Para começar, o molnupiravir não é uma droga muito potente. Um grande estudo de dezembro de 2022 mostrou que o tratamento com molnupiravir não teve efeito significativo na hospitalização ou morte de pacientes com COVID-19.
Haseltine disse que simpatiza com os médicos que tratam de pacientes imunocomprometidos ou em risco de doença grave porque restam poucas opções de tratamento. Paxlovid, o único outro antiviral oral no mercado, continua a ser a opção de medicamento mais eficaz.
“Para um medicamento que é, na melhor das hipóteses, marginalmente eficaz – e há muito poucos dados de que o medicamento seja eficaz no tratamento das pessoas que mais precisam dele – penso que as preocupações de que possa criar uma estirpe nova e mais perigosa de pessoas imunossuprimidas é bastante real”, acrescentou.

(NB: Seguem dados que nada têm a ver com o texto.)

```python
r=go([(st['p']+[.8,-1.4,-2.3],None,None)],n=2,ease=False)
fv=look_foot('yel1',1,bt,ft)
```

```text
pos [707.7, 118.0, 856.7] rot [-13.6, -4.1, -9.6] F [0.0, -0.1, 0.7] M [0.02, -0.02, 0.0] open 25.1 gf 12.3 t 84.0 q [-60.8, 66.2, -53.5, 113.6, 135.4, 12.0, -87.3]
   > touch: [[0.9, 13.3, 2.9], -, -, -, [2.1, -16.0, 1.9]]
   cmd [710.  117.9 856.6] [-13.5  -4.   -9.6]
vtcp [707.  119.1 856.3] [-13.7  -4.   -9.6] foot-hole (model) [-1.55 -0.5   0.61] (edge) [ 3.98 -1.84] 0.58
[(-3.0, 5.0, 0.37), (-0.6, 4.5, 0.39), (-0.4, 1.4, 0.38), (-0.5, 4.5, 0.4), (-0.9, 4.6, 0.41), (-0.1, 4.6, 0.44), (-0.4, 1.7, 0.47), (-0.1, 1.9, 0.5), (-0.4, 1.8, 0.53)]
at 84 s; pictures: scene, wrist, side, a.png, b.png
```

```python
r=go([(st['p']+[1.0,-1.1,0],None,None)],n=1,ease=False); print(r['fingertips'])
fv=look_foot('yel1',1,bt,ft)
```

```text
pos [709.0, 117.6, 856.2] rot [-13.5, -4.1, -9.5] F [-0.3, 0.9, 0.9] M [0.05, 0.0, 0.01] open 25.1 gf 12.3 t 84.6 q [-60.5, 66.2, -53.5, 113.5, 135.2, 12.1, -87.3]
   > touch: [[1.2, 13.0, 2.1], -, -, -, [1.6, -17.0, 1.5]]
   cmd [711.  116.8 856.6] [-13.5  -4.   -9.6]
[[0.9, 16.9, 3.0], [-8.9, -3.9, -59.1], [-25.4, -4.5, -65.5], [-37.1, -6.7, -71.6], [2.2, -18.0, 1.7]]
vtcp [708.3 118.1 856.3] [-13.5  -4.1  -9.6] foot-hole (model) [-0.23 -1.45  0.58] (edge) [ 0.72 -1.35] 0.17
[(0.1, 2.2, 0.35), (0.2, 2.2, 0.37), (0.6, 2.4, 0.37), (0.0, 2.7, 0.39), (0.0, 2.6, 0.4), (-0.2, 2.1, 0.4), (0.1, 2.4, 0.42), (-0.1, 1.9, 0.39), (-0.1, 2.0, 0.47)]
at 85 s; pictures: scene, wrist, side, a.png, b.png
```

Haseltine enfatizou que os EUA deveriam investir no desenvolvimento de novos medicamentos para tratar a COVID-19.
“Não temos esses medicamentos e não vejo esforço em nenhum lugar do mundo para desenvolvê-los”, disse Haseltine.
Esta semana, os pesquisadores anunciaram resultados positivos de um grande ensaio clínico de fase 3 que testou a eficácia de um novo tratamento. Uma dose do novo antiviral, chamado interferon lambda, evitou 51% das hospitalizações entre as pessoas que foram vacinadas – um grupo que não viu muitos benefícios com outras opções de medicamentos. No entanto, o tratamento pode não estar disponível aqui tão cedo. A FDA rejeitou o pedido de autorização das empresas na primavera passada porque nenhum braço do estudo foi conduzido nos Estados Unidos.
O que isso significa para você
O molnupiravir ainda está autorizado pelo FDA e não há novos dados que indiquem que não seja seguro para os pacientes. Converse com seu médico sobre suas opções de tratamento se você tiver alto risco de complicações graves de COVID-19.
As informações neste artigo são atuais na data listada, o que significa que informações mais recentes podem estar disponíveis quando você ler isto. Para as atualizações mais recentes sobre o COVID-19, visite nossa página de notícias sobre coronavírus.